The costs are huge. In the US, complications of obesity account for $45bn a year, or nearly 10 per cent of total healthcare spending. More than just overindulgence or weak will, obesity is increasingly being seen as an illness which can kill. The US drug regulator, the FDA, now classifies the condition as a disease - enabling sufferers to get anti- obesity drugs on prescription.

Even so, obesity is poorly treated at present, opening up a huge opportunity for the pharmaceutical industry.

Current drugs are limited to two kinds: amphetamines or phentermines, which speed up metabolism; and the newer serotonin uptake inhibitors or fenfluramines, which dampen appetite and which include some anti-depressants. Eli Lilly's happy pill Prozac is increasingly being prescribed for weight loss.

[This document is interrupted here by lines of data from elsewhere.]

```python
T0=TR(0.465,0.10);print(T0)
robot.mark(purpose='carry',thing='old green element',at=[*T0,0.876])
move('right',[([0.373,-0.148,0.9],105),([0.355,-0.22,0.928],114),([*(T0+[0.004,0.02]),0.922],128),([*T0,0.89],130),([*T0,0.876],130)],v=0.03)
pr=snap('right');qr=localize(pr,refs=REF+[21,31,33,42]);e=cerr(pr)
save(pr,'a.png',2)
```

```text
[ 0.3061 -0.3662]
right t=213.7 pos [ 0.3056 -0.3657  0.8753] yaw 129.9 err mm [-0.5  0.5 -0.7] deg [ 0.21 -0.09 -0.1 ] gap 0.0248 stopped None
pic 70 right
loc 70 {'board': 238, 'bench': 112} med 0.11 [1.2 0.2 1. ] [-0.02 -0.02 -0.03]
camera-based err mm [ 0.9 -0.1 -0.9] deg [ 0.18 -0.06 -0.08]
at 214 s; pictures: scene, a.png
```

Among approved amphetamines in the US are Ionamin, Medeva's second-biggest selling product, SmithKline Beecham's aptly named Fastin and a whole range of cheap generics. The market-leading fat pill in the US is Redux, the serotonin drug developed by Servier of France and marketed by American Home Products. BASF is finally close to launching Meridia in the US, another serotonin drug initially rejected by the FDA last year because of fears it damaged the heart.

Indeed because both classes of drug act on the brain, side-effects can be serious. Long-term use of amphetamines can be addictive and there is little data on either type of drug to determine the effects of long-term use.

Dr Didier Renno from the Wilkerson Group, a management consultancy specialising in healthcare, says the risks of side-effects have restricted the size of the market in prescription anti-obesity drugs to $380m world-wide, tiny by pharmaceutical standards. In contrast, Americans alone spend $33bn a year on over-the-counter slimming aids. "People who are seriously overweight are desperate for a safe treatment. The potential is huge for a company which can make a such a drug," says Dr Renno.

Plenty of companies are trying. According to NatWest Securities, which estimates that there are nearly 30 anti-obesity drugs in clinical development, the prescription market could be worth $9bn in 10 years.

The biggest immediate hope is Roche's Xenical, due for launch in the US in a few months. The Swiss group's pill does not act on the brain, but locally to stop the stomach absorbing fat. Taken three times a day with meals, this treatment blocks almost a third of fat ingested with food, reducing weight by about 10 per cent in a year.

"For someone who is severely obese, the medical benefits of that loss can be substantial. And Xenical has a completely different safety profile from other drugs," said a Roche spokesman. Crucially for the FDA, which has given Xenical fast-track approval, Roche has long-term clinical data over two years on over 7,000 patients to prove its safety claims.

Kevin Scotcher at NatWest estimates the drug could be a blockbuster, worth $800m at peak. Alizyme, the UK listed group, is working on a similar drug which stops the gut absorbing fat and sugars, though it has not started clinical trials. Dr Richard Palmer, chief executive at Alizyme, says: "Obesity is a serious problem and is beginning to be seen in younger age groups. A safe drug is potentially worth millions."

A new generation of safe drugs could mean popping pills for obesity will become as standard as long-term treatment for hypertension. That could turn into a goldmine for the pharmaceutical industry.